Singapore, among the world’s most expensive places to own a vehicle, will stop increasing the total number of cars on its roads next year.
The government will cut the annual growth rate for cars and motorcycles to zero from 0.25 percent starting in February, the transport regulator said Monday.
“In view of land constraints and competing needs, there is limited scope for further expansion of the road network,” the Land Transport Authority said in a statement on its website. Roads already account for 12 percent of the city-state’s total land area, it said.
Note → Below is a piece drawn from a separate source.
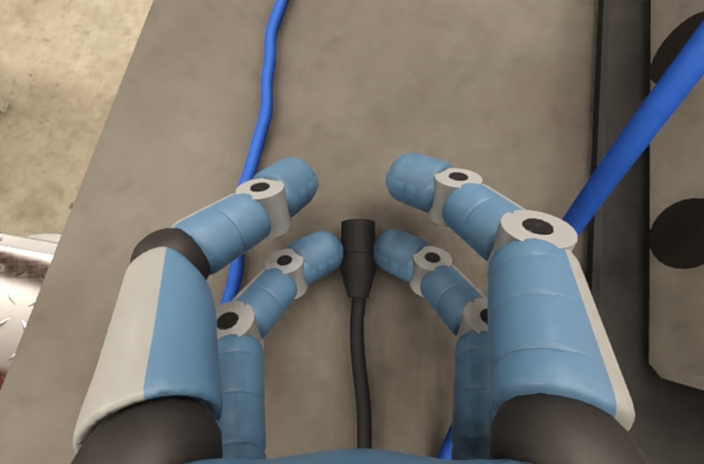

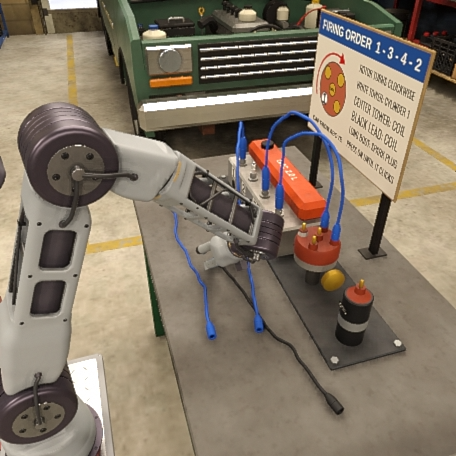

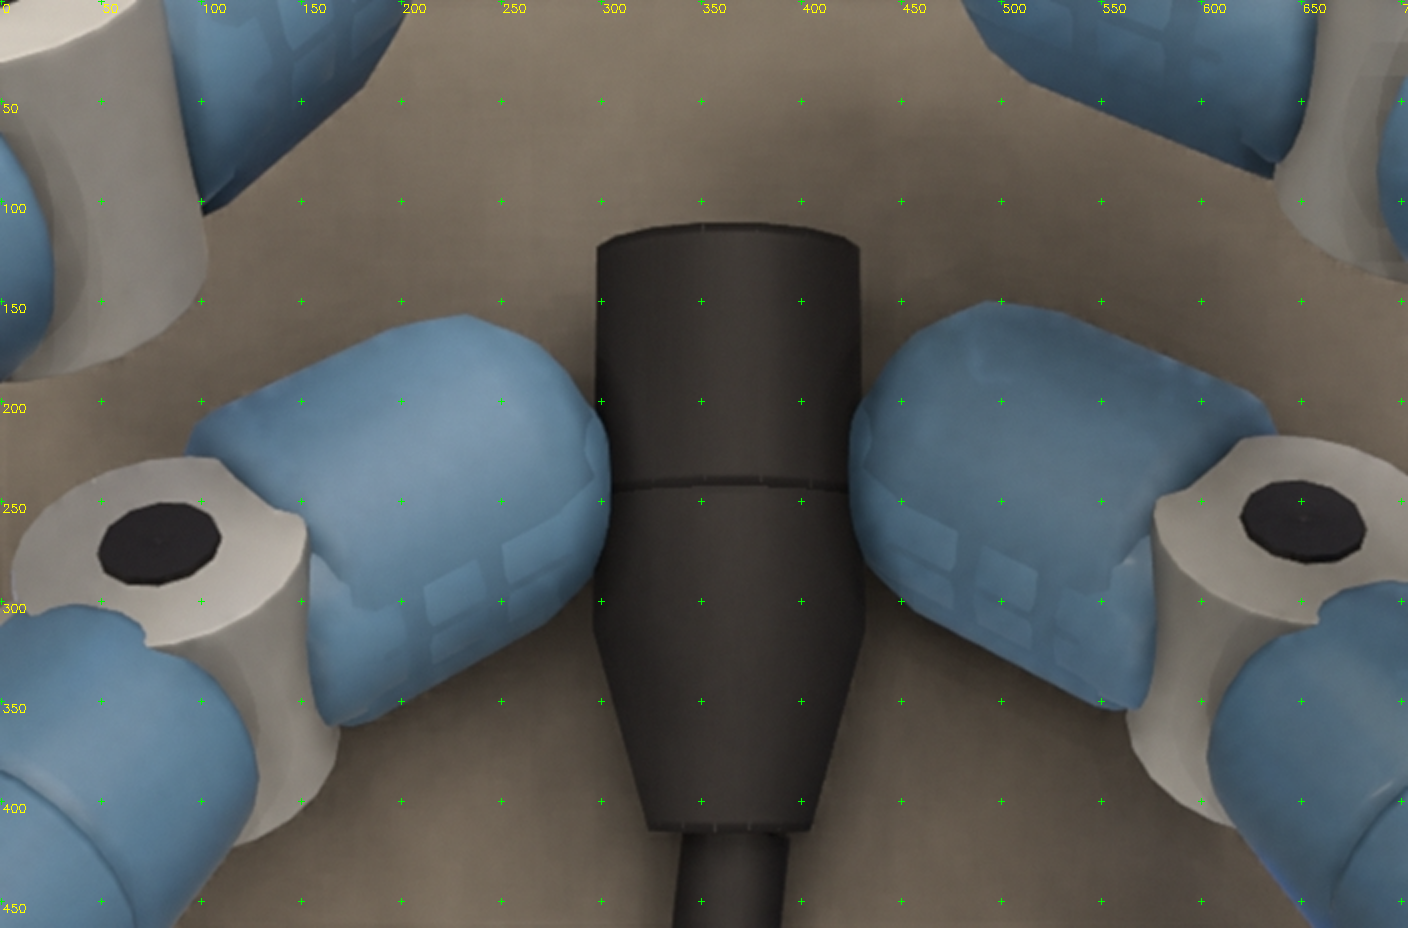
Smaller than New York City, land in Singapore is a precious commodity and officials want to ensure the most productive use of the remaining space. Its infrastructure is among the world’s most efficient and the government is investing S$28 billion ($21 billion) more on rail and bus transportation over the next five years, the regulator said.
Singapore requires car owners to buy permits — called Certificates of Entitlement — that allow holders to own their vehicles for 10 years. These permits are limited in supply and auctioned monthly by the government. At the most recent offering last week, the permit cost S$41,617 for the smallest vehicles.
The LTA said the zero-growth target will affect vehicles in Categories A, B, and D under its permit system — these include cars and motorcycles. The existing vehicle growth rate of goods vehicles and buses will remain at 0.25 percent per annum until March 2021 to give businesses time to improve the efficiency of their operations and reduce the number of commercial vehicles they require, LTA said.
These changes are not expected to significantly affect the supply of permits since the quota is determined largely by the number of vehicle deregistrations, the regulator said. The limit on vehicle growth rate will be reviewed again in 2020.